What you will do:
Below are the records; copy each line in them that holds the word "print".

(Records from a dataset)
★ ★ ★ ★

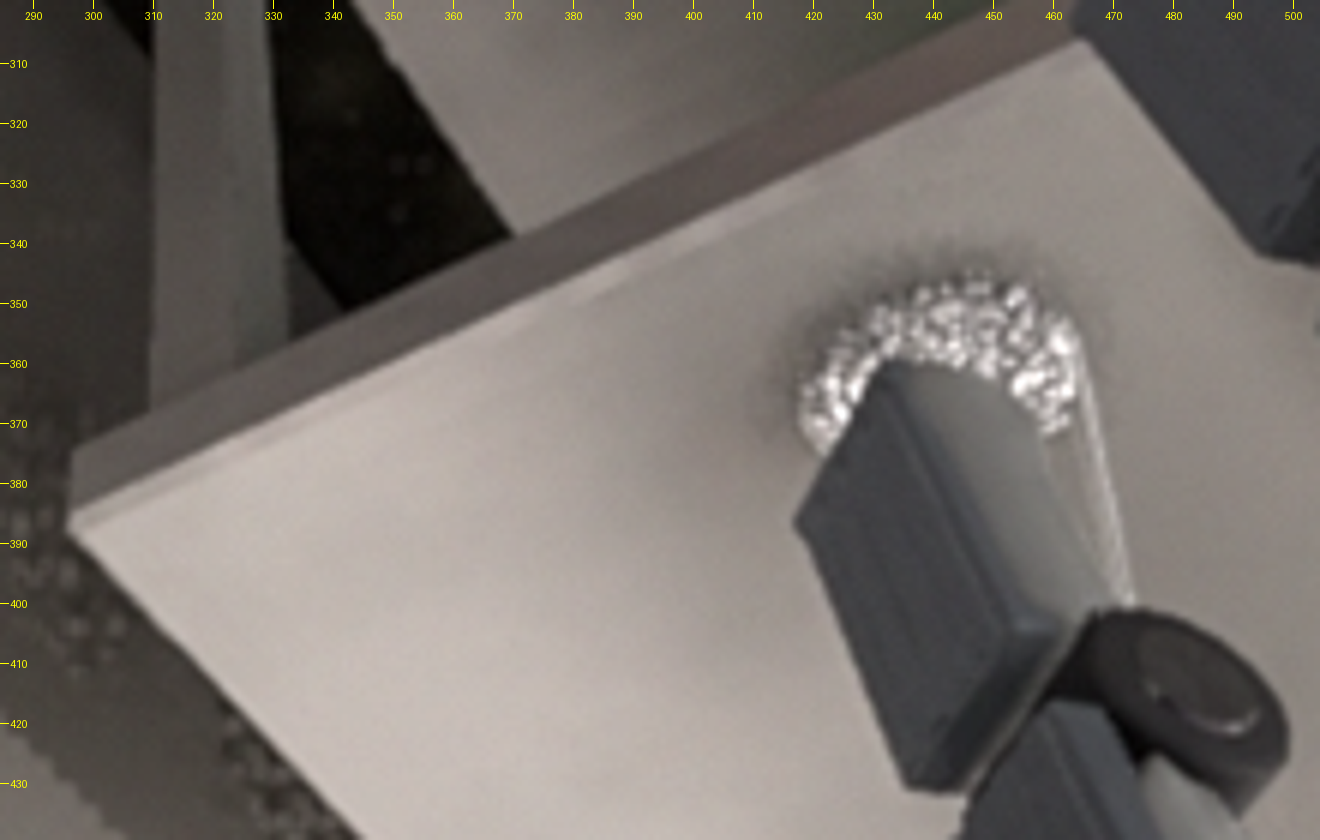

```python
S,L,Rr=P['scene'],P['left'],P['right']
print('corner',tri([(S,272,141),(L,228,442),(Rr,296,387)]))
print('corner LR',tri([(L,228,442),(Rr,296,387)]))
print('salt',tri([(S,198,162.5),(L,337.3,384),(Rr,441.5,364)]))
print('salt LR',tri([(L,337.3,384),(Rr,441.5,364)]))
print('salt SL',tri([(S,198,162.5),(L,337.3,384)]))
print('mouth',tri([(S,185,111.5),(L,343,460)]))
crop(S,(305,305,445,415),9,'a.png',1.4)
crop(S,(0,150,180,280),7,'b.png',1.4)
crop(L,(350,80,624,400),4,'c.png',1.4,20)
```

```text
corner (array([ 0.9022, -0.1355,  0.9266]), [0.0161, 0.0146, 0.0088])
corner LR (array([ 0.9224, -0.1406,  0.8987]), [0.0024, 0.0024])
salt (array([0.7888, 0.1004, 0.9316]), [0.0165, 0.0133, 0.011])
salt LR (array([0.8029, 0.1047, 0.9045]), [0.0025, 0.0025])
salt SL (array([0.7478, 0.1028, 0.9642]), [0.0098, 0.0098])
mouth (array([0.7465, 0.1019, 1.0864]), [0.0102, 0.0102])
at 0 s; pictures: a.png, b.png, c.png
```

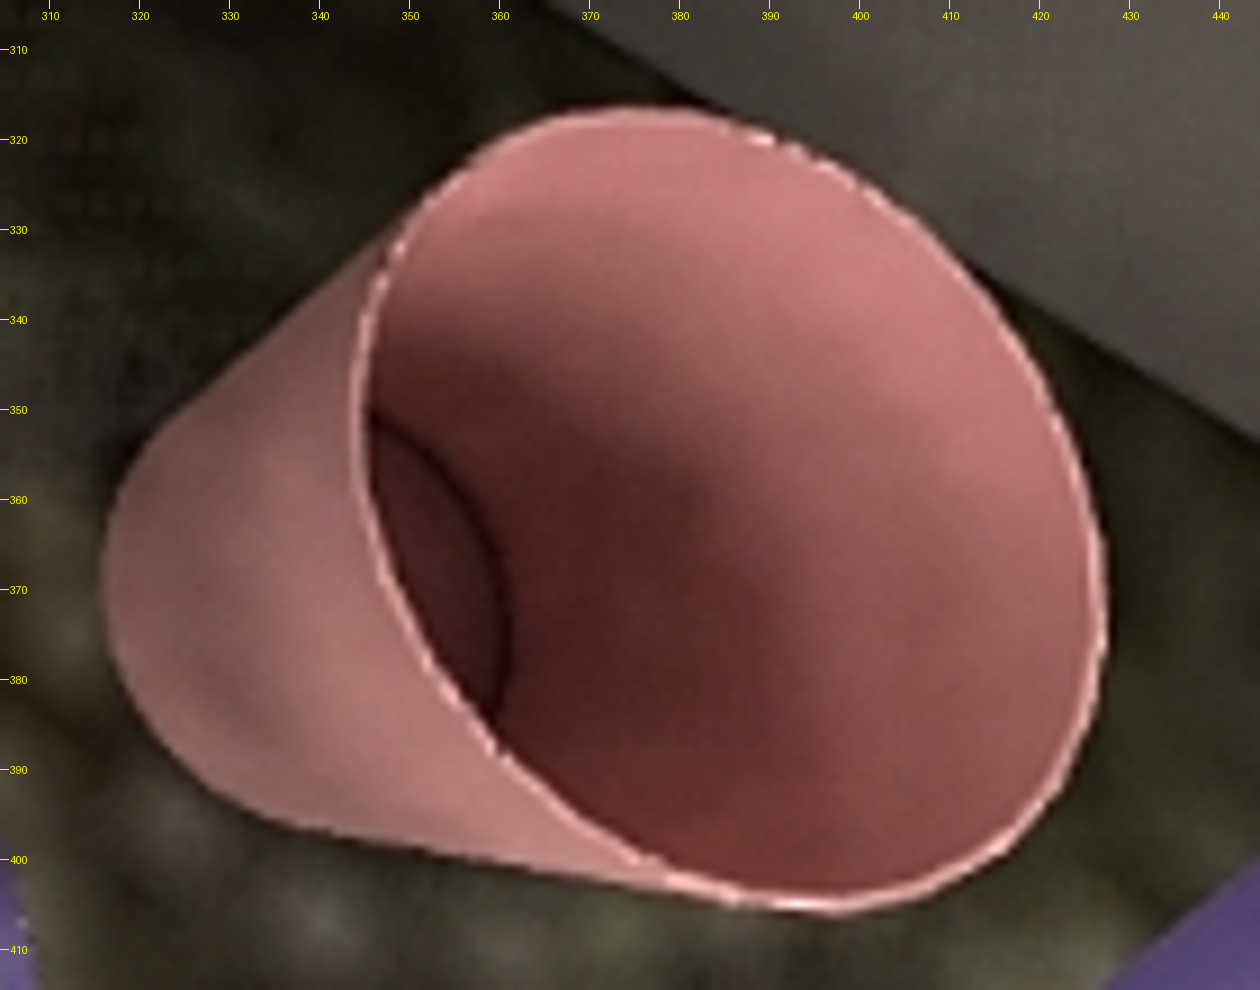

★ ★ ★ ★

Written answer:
print('corner',tri([(S,272,141),(L,228,442),(Rr,296,387)]))
print('corner LR',tri([(L,228,442),(Rr,296,387)]))
print('salt',tri([(S,198,162.5),(L,337.3,384),(Rr,441.5,364)]))
print('salt LR',tri([(L,337.3,384),(Rr,441.5,364)]))
print('salt SL',tri([(S,198,162.5),(L,337.3,384)]))
print('mouth',tri([(S,185,111.5),(L,343,460)]))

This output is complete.